JEE MAIN - Mathematics (2019 - 11th January Evening Slot - No. 5)
Let f(x) = $${x \over {\sqrt {{a^2} + {x^2}} }} - {{d - x} \over {\sqrt {{b^2} + {{\left( {d - x} \right)}^2}} }},\,\,$$ x $$\, \in $$ R, where a, b and d are non-zero real constants.

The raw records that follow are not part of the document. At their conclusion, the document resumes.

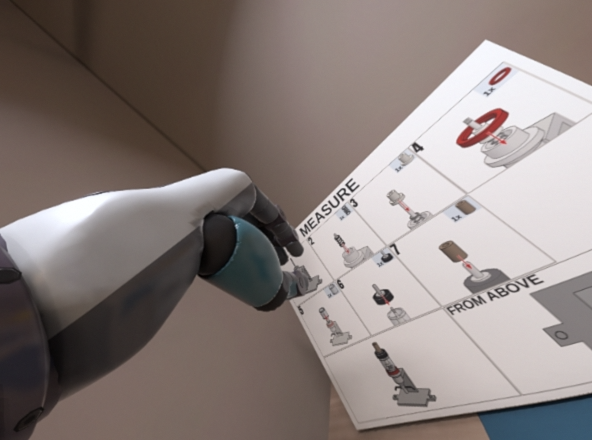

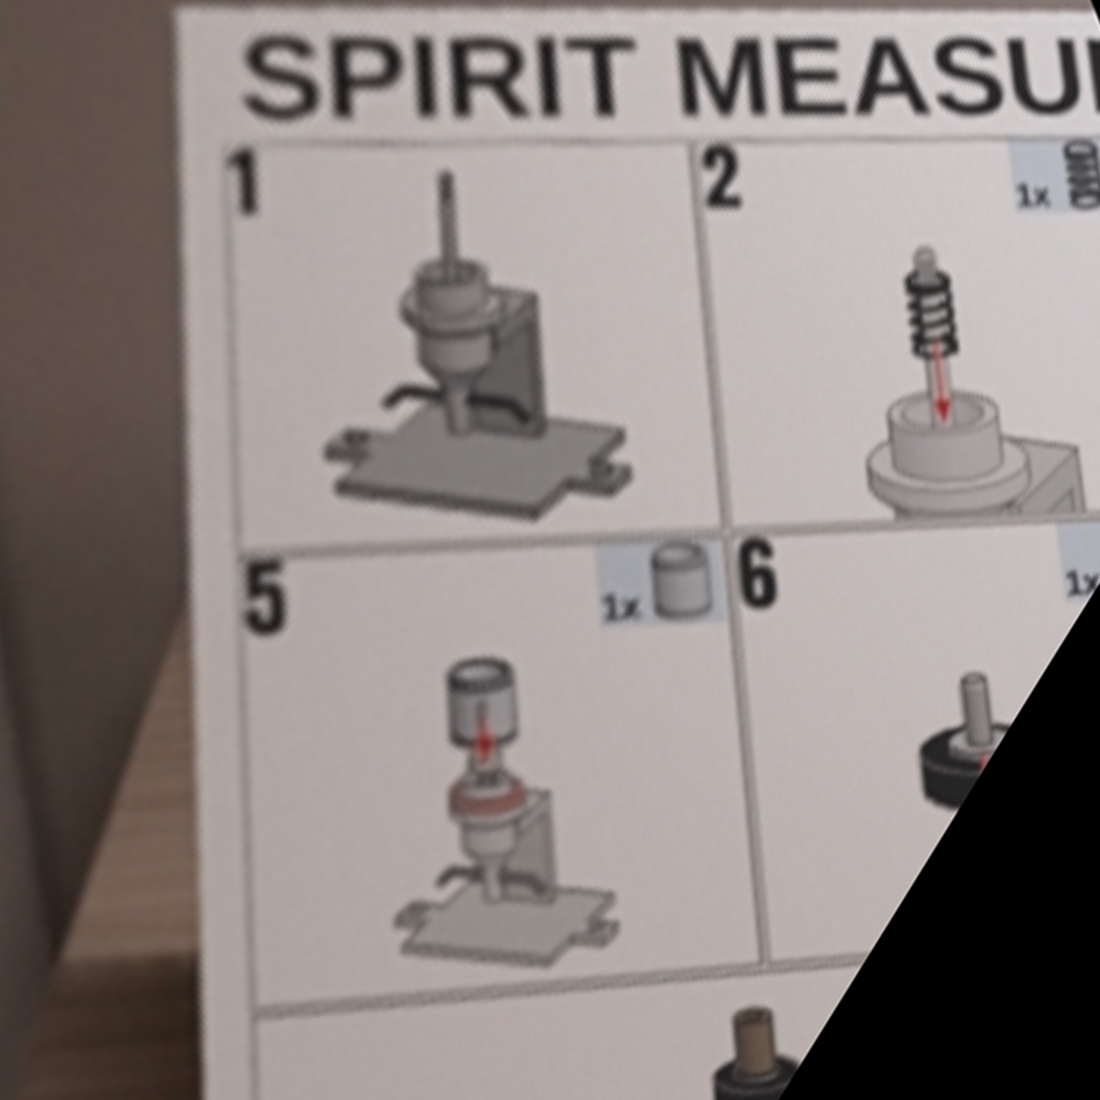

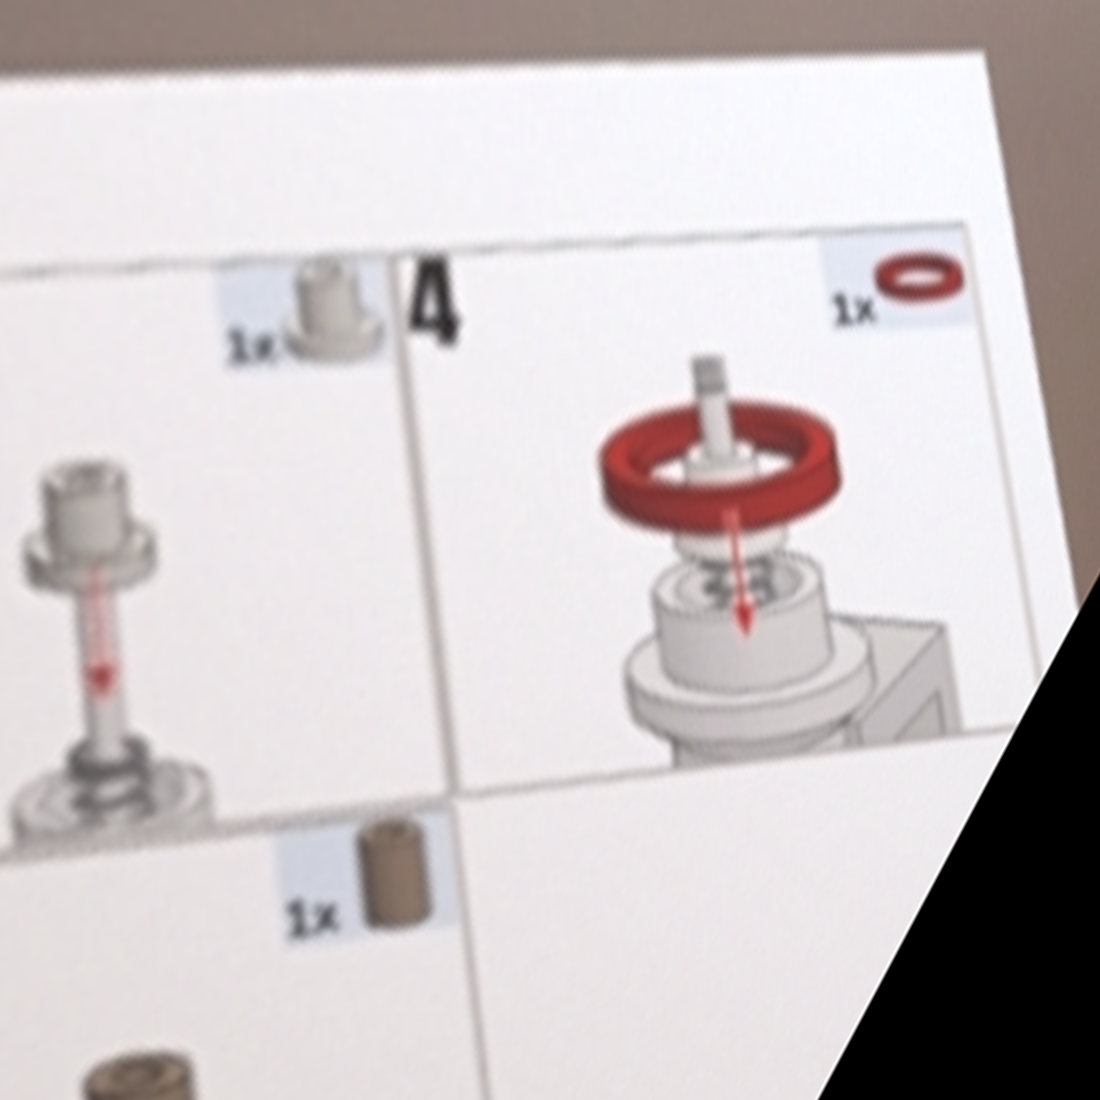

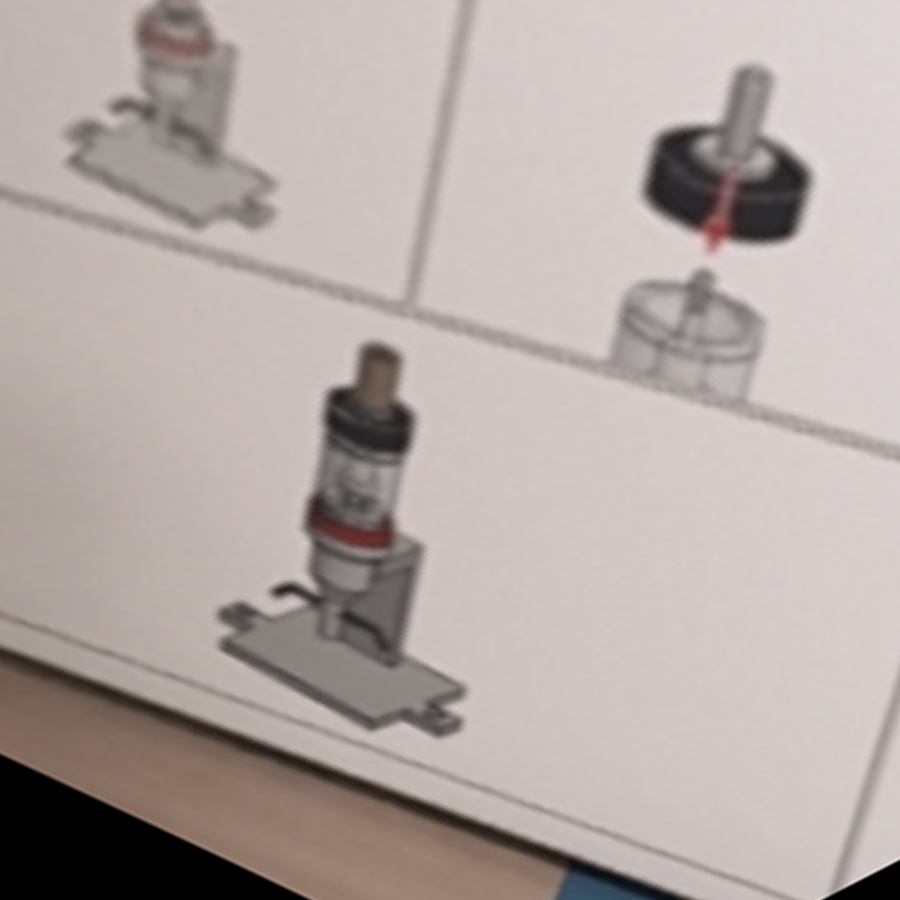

Then :
f is an increasing function of x
f is neither increasing nor decreasing function of x
f ' is not a continuous function of x
f is a decreasing function of x
Explanation
$$f\left( x \right) = {x \over {\sqrt {{a^2} + {x^2}} }} - {{d - x} \over {\sqrt {{b^2} + {{\left( {d - x} \right)}^2}} }}$$
$$f'\left( x \right) = {{{a^2}} \over {{{\left( {{a^2} + {x^2}} \right)}^{3/2}}}} + {{{b^2}} \over {{{\left( {{b^2} + {{\left( {d - x} \right)}^2}} \right)}^{3/2}}}} > 0\forall x \in R$$
f(x) is an increasing function.
$$f'\left( x \right) = {{{a^2}} \over {{{\left( {{a^2} + {x^2}} \right)}^{3/2}}}} + {{{b^2}} \over {{{\left( {{b^2} + {{\left( {d - x} \right)}^2}} \right)}^{3/2}}}} > 0\forall x \in R$$
f(x) is an increasing function.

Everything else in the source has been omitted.